938 F. Supp. 87 | D. Mass. | 1996
MEAD CORPORATION
v.
STEVENS CABINETS, INC. d/b/a Stevens Industries, Inc.
United States District Court, D. Massachusetts.
*88 Michael J. Engelberg, Daniel J. Gleason, Joseph F. Shea, Jonathan Z. Pearlson, Nutter, McClennen & Fish, Boston, MA, for Mead Corporation.
Allan E. Taylor, Taylor, Anderson & Travers, Boston, MA, William W. Austin, Parker, Siemer, Austin & Resch, Effingham, IL, Jennifer Ellis Burke, Taylor, Duane, Barton & Gilman, Boston, MA, for Stevens Cabinets, Inc.

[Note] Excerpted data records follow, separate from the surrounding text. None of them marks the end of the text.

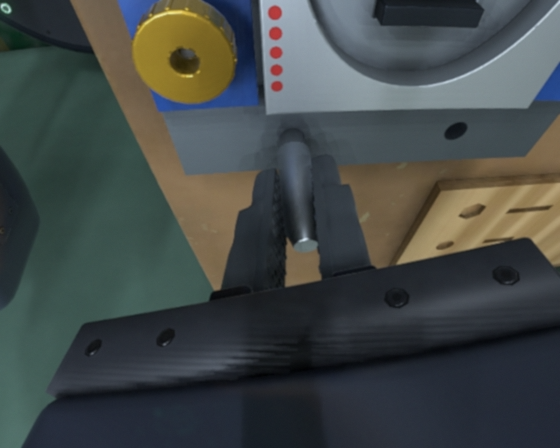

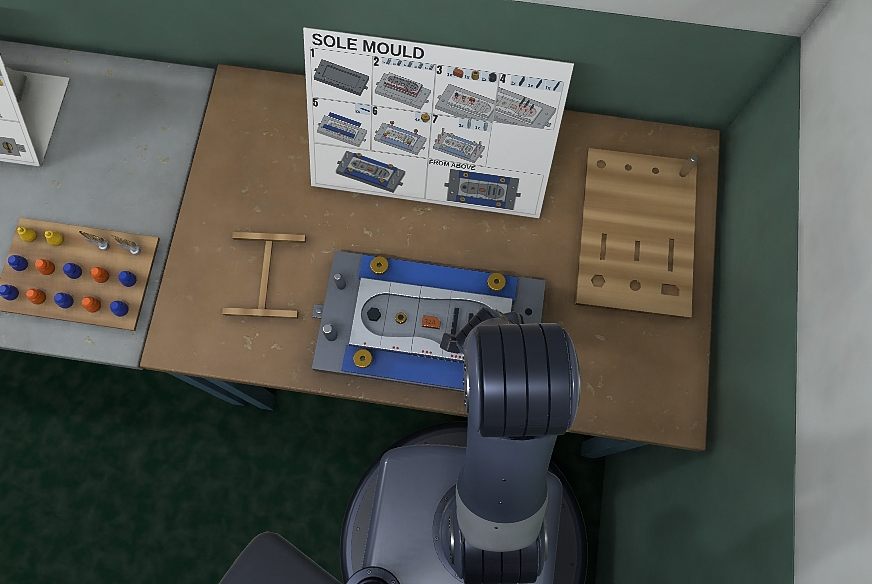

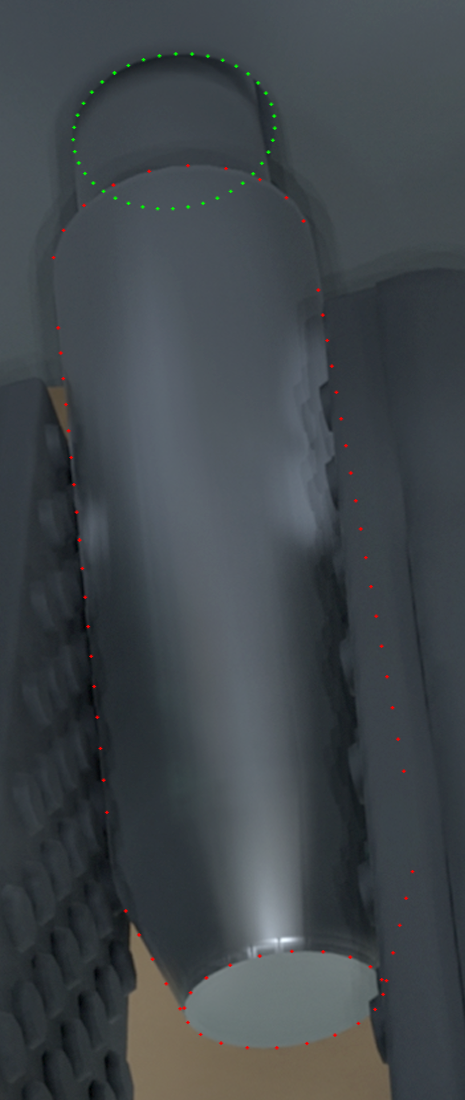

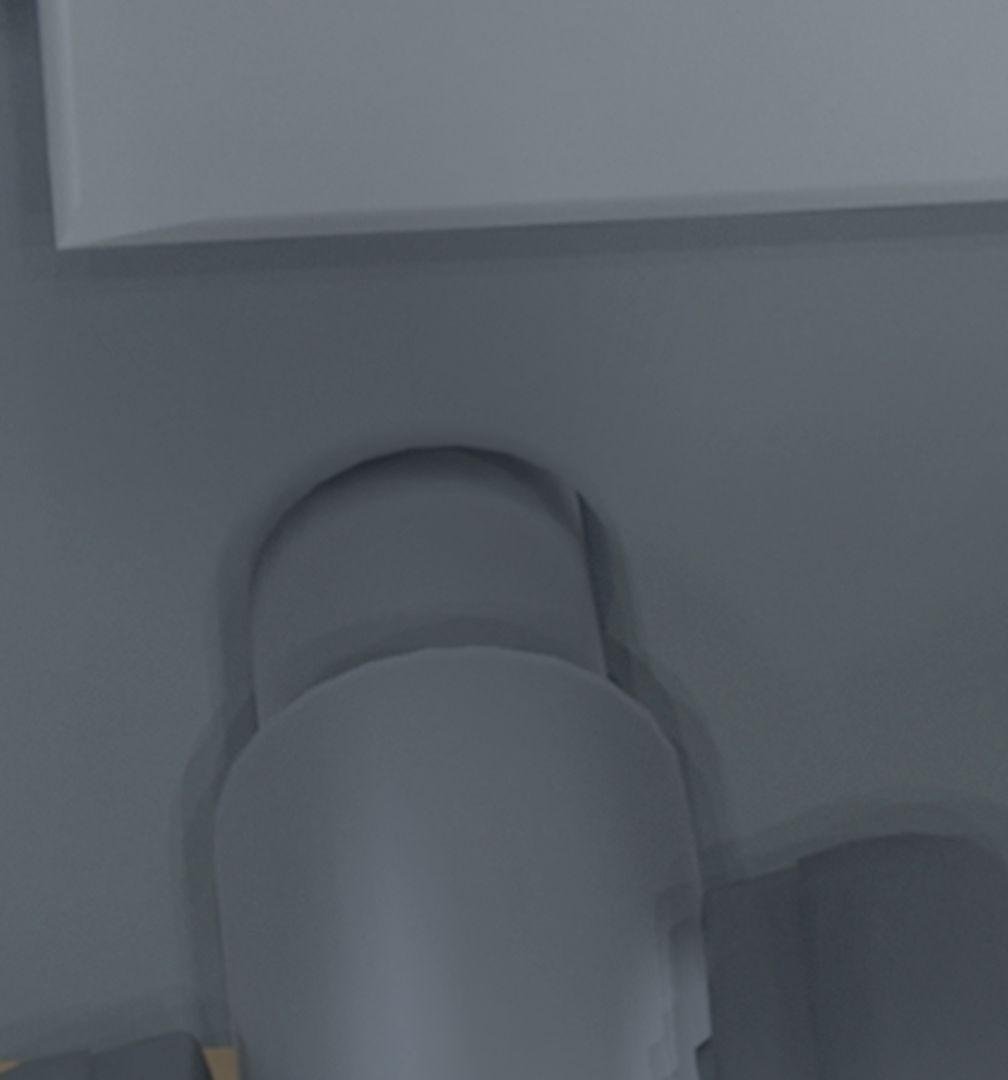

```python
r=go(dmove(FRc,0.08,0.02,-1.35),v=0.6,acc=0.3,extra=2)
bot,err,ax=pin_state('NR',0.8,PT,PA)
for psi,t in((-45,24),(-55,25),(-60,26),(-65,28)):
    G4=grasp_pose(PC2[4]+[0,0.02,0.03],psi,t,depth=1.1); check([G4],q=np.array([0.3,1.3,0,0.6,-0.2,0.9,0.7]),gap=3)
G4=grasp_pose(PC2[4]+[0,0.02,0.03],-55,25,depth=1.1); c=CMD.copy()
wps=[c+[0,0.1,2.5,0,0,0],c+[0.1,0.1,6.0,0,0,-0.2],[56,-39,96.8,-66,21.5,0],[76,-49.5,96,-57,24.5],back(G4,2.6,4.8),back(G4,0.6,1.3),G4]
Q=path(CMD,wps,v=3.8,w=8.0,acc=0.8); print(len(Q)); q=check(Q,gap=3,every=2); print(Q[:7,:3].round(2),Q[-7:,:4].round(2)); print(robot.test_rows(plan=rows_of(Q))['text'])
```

MEMORANDUM REGARDING OBJECTIONS TO THE MAGISTRATE JUDGE'S REPORT AND RECOMMENDATION ON PLAINTIFF'S MOTION FOR SUMMARY JUDGMENT (Docket No. 17)
PONSOR, District Judge.
I
The case arises out of a sales agreement between plaintiff/defendant-in-counterclaim Mead Corporation ("Mead"), an Ohio paper manufacturer, and defendant/plaintiff-in-counterclaim Stevens Cabinets, Inc. d/b/a Stevens Industries, Inc. ("Stevens"), an Illinois cabinet manufacturer. Over the course of approximately seven years, Stevens bought paper products from Mead Specialty Papers a division of Mead, located in South Lee, Massachusetts and incorporated the paper into its cabinetry. Over that period, Stevens typically sent to Mead an order form consisting of certain contractual terms, and Mead responded with an acknowledgment form containing certain conflicting terms, including limitation-of-action and limitation-of-liability provisions, as well as a choice-of-law clause. Stevens did not object to any of these terms.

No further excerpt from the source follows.